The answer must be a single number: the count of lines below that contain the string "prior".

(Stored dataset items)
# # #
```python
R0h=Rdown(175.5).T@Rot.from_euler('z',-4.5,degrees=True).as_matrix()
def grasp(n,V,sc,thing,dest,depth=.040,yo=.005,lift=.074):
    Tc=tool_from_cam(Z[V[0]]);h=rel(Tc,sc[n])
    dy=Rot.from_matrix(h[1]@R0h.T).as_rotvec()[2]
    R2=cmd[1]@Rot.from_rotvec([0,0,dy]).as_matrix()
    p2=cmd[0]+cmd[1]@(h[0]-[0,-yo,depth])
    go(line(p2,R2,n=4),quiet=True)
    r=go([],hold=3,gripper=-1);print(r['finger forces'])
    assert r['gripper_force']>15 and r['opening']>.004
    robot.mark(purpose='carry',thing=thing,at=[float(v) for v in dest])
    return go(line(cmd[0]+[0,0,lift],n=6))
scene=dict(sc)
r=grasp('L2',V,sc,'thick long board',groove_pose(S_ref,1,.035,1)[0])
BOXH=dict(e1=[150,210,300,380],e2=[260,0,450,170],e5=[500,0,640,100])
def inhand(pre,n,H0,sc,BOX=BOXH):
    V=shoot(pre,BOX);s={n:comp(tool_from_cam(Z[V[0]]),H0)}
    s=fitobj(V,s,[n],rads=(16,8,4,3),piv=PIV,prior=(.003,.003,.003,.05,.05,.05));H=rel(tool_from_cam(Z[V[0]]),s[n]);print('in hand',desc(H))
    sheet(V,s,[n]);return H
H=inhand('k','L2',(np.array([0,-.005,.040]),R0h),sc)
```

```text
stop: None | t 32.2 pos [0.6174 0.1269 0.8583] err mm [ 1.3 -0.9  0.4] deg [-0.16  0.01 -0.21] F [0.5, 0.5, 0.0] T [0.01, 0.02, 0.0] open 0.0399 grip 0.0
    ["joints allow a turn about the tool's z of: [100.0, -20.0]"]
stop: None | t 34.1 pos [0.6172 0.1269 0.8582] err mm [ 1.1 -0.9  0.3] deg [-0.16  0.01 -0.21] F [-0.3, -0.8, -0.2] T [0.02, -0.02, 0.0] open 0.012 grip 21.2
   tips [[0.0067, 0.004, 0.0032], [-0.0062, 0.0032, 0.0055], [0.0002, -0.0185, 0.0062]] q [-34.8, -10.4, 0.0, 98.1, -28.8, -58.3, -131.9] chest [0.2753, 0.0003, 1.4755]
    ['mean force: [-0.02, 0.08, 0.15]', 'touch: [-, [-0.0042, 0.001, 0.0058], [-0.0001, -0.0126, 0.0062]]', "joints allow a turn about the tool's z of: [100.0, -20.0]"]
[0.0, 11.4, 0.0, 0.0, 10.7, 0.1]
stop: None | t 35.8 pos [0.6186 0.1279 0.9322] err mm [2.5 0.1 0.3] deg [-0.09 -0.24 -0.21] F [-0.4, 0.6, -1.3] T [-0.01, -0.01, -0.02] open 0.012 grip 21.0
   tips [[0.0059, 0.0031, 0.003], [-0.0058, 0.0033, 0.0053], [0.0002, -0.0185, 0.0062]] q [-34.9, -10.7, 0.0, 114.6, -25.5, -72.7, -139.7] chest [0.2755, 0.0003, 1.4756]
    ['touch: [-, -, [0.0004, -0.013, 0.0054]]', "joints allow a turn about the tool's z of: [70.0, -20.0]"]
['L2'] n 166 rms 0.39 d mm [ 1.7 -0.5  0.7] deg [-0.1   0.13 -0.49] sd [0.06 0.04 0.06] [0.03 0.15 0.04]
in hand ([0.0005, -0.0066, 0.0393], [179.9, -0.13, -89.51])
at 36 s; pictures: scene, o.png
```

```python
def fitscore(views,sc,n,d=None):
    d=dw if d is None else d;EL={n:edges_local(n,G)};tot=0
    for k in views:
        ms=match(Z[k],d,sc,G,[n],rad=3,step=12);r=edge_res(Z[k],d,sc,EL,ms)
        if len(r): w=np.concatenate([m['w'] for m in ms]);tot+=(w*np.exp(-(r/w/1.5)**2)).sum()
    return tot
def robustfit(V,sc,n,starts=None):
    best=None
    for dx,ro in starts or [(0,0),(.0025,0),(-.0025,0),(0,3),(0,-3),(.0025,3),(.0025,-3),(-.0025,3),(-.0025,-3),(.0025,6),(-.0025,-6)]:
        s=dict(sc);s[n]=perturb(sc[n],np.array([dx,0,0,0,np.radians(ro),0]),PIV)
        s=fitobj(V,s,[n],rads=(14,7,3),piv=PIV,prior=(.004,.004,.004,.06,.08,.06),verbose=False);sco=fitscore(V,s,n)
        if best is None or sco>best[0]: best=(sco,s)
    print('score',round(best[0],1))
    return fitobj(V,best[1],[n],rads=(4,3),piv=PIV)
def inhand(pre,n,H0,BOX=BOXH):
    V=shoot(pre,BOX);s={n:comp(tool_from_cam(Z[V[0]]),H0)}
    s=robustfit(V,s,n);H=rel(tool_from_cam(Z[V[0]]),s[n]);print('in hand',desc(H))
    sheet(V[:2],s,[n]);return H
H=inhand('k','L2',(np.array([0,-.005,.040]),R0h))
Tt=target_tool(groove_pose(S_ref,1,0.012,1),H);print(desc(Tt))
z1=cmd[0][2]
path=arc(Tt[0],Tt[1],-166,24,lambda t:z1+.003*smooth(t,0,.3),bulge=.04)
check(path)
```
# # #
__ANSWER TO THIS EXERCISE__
2